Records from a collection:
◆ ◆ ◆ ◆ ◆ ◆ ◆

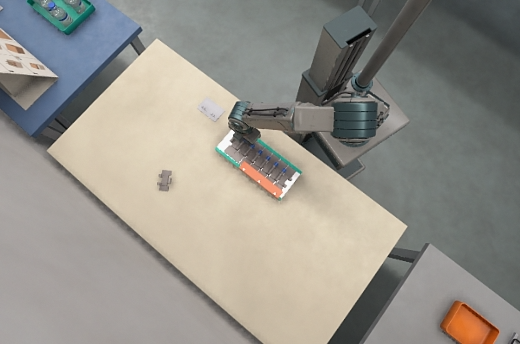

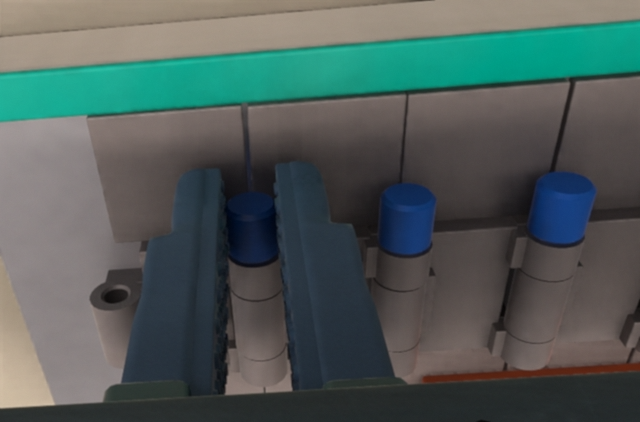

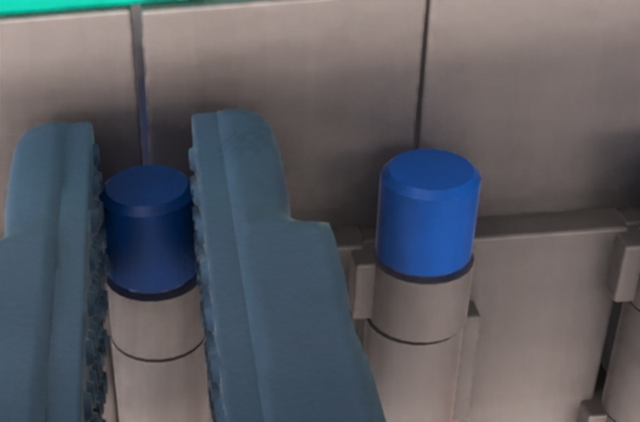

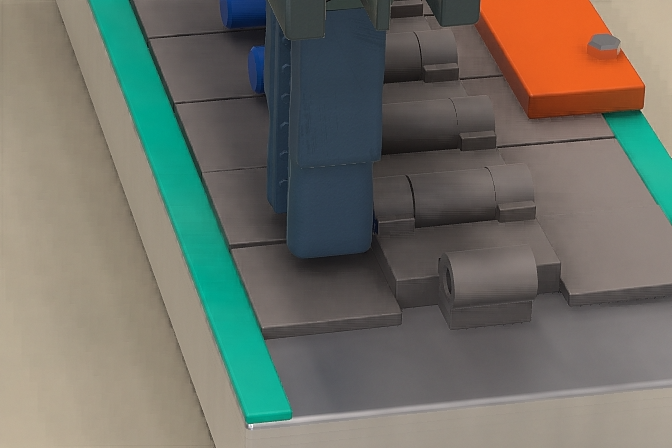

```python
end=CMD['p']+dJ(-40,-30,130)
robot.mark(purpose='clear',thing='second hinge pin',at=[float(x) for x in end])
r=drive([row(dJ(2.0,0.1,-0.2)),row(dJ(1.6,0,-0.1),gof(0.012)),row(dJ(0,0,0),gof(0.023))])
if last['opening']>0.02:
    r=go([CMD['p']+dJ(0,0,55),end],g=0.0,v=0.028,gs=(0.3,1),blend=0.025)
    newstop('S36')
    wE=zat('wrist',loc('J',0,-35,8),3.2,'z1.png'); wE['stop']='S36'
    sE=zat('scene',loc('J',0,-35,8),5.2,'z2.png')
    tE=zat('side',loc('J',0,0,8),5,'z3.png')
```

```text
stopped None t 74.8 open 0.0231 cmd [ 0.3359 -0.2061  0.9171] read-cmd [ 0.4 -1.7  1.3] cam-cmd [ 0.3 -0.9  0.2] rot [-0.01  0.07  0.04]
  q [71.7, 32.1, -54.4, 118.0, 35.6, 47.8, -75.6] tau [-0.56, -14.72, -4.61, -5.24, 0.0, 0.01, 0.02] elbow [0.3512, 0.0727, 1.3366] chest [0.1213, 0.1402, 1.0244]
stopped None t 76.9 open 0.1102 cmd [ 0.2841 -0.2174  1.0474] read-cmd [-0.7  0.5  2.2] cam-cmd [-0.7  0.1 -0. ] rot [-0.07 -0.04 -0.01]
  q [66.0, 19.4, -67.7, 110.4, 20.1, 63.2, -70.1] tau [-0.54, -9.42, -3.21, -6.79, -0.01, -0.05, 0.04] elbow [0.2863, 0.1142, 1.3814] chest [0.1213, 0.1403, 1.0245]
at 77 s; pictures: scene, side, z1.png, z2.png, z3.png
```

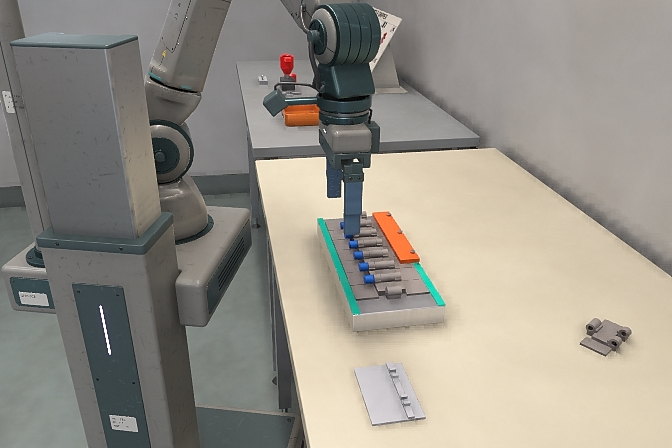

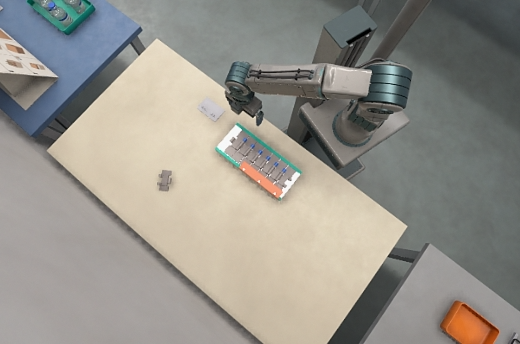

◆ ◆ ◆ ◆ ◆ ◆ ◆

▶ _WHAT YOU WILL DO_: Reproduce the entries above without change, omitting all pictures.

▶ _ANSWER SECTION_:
```python
end=CMD['p']+dJ(-40,-30,130)
robot.mark(purpose='clear',thing='second hinge pin',at=[float(x) for x in end])
r=drive([row(dJ(2.0,0.1,-0.2)),row(dJ(1.6,0,-0.1),gof(0.012)),row(dJ(0,0,0),gof(0.023))])
if last['opening']>0.02:
    r=go([CMD['p']+dJ(0,0,55),end],g=0.0,v=0.028,gs=(0.3,1),blend=0.025)
    newstop('S36')
    wE=zat('wrist',loc('J',0,-35,8),3.2,'z1.png'); wE['stop']='S36'
    sE=zat('scene',loc('J',0,-35,8),5.2,'z2.png')
    tE=zat('side',loc('J',0,0,8),5,'z3.png')
```

```text
stopped None t 74.8 open 0.0231 cmd [ 0.3359 -0.2061  0.9171] read-cmd [ 0.4 -1.7  1.3] cam-cmd [ 0.3 -0.9  0.2] rot [-0.01  0.07  0.04]
  q [71.7, 32.1, -54.4, 118.0, 35.6, 47.8, -75.6] tau [-0.56, -14.72, -4.61, -5.24, 0.0, 0.01, 0.02] elbow [0.3512, 0.0727, 1.3366] chest [0.1213, 0.1402, 1.0244]
stopped None t 76.9 open 0.1102 cmd [ 0.2841 -0.2174  1.0474] read-cmd [-0.7  0.5  2.2] cam-cmd [-0.7  0.1 -0. ] rot [-0.07 -0.04 -0.01]
  q [66.0, 19.4, -67.7, 110.4, 20.1, 63.2, -70.1] tau [-0.54, -9.42, -3.21, -6.79, -0.01, -0.05, 0.04] elbow [0.2863, 0.1142, 1.3814] chest [0.1213, 0.1403, 1.0245]
at 77 s; pictures: scene, side, z1.png, z2.png, z3.png
```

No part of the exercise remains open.